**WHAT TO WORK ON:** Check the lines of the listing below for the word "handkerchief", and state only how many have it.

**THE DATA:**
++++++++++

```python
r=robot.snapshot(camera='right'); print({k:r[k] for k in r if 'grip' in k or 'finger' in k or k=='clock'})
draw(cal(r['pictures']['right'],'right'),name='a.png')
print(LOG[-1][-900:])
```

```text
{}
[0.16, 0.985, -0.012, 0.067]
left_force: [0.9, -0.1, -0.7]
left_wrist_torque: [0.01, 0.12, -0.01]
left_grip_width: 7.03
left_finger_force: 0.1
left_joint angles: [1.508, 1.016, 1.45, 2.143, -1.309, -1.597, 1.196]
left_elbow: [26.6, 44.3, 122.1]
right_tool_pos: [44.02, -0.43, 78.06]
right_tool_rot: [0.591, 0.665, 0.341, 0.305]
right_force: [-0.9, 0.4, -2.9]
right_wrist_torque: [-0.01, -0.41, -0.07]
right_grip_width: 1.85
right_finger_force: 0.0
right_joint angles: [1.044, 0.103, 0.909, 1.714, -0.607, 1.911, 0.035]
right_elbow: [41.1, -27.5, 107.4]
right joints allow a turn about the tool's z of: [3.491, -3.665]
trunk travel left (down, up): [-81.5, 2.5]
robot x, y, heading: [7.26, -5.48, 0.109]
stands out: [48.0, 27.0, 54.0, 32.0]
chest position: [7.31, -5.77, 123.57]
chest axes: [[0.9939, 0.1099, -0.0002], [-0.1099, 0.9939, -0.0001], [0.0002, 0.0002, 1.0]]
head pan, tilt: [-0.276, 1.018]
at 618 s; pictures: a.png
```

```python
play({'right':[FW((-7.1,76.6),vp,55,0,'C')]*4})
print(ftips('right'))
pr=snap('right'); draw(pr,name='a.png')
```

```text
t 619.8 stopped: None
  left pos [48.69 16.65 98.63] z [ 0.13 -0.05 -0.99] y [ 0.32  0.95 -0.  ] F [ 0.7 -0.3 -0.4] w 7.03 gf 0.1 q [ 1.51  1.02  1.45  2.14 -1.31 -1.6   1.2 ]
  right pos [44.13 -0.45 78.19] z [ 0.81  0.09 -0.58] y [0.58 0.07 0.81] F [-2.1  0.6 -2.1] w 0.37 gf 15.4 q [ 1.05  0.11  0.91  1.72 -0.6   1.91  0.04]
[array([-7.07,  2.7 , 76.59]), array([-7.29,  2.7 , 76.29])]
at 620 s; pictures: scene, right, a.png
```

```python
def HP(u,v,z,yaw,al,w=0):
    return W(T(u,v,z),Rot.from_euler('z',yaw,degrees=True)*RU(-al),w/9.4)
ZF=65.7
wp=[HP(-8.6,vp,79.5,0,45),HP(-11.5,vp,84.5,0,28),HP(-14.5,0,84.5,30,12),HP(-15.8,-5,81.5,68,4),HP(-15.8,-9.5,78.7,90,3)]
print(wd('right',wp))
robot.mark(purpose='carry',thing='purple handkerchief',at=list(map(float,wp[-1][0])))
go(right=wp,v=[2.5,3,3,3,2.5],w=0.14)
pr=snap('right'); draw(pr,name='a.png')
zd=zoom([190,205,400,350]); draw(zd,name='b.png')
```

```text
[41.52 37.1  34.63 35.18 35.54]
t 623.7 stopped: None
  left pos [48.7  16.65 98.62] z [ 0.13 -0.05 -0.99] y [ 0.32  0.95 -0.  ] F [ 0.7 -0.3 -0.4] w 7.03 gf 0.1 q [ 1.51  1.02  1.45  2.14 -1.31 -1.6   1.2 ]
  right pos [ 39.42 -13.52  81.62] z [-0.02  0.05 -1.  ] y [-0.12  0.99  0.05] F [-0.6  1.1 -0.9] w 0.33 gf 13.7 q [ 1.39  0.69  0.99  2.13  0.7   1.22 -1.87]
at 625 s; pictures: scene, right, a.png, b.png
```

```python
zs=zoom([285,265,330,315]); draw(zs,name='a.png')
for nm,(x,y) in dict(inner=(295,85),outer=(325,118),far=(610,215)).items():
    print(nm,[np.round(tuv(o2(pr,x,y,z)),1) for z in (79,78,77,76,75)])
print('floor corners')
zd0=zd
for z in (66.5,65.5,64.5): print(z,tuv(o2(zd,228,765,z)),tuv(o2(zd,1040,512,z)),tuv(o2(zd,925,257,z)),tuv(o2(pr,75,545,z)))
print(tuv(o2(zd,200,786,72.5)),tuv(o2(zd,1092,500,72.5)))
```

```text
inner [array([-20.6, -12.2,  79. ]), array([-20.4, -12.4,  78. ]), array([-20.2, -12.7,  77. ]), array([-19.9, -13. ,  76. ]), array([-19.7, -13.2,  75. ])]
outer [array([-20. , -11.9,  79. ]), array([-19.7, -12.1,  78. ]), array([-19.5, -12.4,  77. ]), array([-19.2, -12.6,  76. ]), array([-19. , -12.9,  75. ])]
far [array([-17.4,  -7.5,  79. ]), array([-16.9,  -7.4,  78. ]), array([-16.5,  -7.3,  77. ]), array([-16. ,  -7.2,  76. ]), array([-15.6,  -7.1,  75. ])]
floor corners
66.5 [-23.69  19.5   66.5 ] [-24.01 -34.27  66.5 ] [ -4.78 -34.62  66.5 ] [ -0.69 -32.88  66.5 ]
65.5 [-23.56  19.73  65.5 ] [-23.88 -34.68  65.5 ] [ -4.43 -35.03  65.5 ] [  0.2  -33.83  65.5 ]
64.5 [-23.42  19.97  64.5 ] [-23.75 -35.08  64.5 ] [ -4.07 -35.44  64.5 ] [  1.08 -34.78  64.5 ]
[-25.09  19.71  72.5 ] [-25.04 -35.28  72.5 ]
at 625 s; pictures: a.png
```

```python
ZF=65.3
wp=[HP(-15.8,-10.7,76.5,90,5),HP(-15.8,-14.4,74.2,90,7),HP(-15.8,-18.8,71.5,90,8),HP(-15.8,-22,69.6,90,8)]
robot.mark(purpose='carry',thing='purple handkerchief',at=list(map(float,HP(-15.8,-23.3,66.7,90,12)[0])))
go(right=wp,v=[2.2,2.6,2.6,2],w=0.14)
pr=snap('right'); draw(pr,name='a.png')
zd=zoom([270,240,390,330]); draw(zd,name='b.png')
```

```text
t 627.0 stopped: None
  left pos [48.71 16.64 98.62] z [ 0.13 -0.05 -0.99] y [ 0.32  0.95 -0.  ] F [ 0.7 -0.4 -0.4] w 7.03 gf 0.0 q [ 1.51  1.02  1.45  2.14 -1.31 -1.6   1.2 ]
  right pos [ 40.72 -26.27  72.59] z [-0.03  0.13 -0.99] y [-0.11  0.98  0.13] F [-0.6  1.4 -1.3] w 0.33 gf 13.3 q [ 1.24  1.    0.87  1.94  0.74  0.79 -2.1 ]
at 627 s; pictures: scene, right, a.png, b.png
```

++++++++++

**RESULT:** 2